= Dennis Shere =

American author, journalist and lawyer

Dennis Shere is an American author, journalist and lawyer. Shere has written two books: Cain's Redemption, a biography about Warden Burl Cain of the Louisiana State Penitentiary at Angola, and The Last Meal — Defending an Accused Mass Murderer, about the defendants in the Brown's Chicken massacre case. Shere was one of the defense attorneys who represented Juan Luna, who received a life sentence.

A native of Cleveland, Shere graduated from Ohio University in the early 1960s with bachelor's and master's degrees in journalism. He served as publisher of Cox Newspapers in Ohio — the Dayton Daily News and Springfield News-Sun — and as general manager of Moody Bible Institute's media operations in Chicago.

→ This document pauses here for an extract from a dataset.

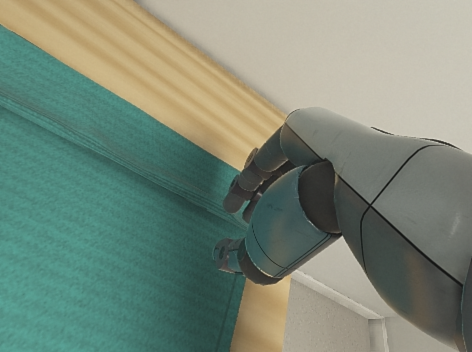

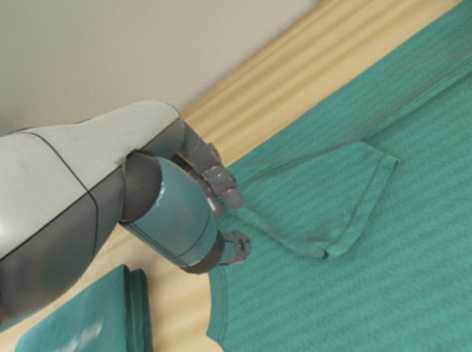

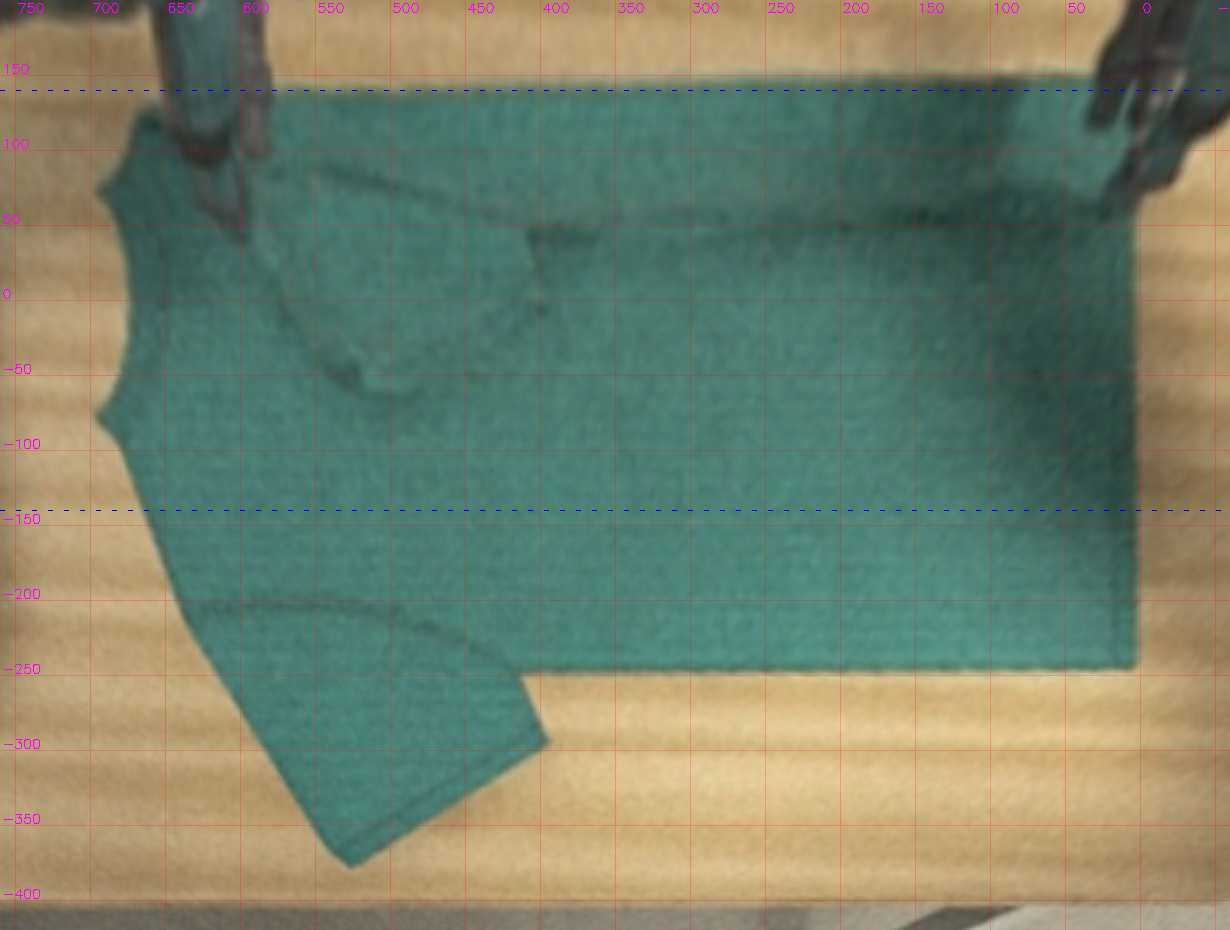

In 1988, Shere was fired as Daily News publisher by Cox Newspapers because he rejected a health lecture advertisement by homosexual groups. Shere cited his "Christian perspective" in declining to print the ad. The Southern Baptist Convention subsequently passed a resolution calling on "all media to refuse advertising that promotes homosexuality or any other lifestyle that is destructive to the family". The resolution said Shere was fired for his "commitment to defend traditional moral and family values". The company responded that it was defending freedom of expression for all people, saying "We cannot compromise on the constitutional issue of equal access to the press".

In 2000, Shere began attending law school. He graduated from the DePaul University College of Law in Chicago and passed the Illinois bar exam in 2003. He formerly served as an assistant public defender in Kane County, Illinois.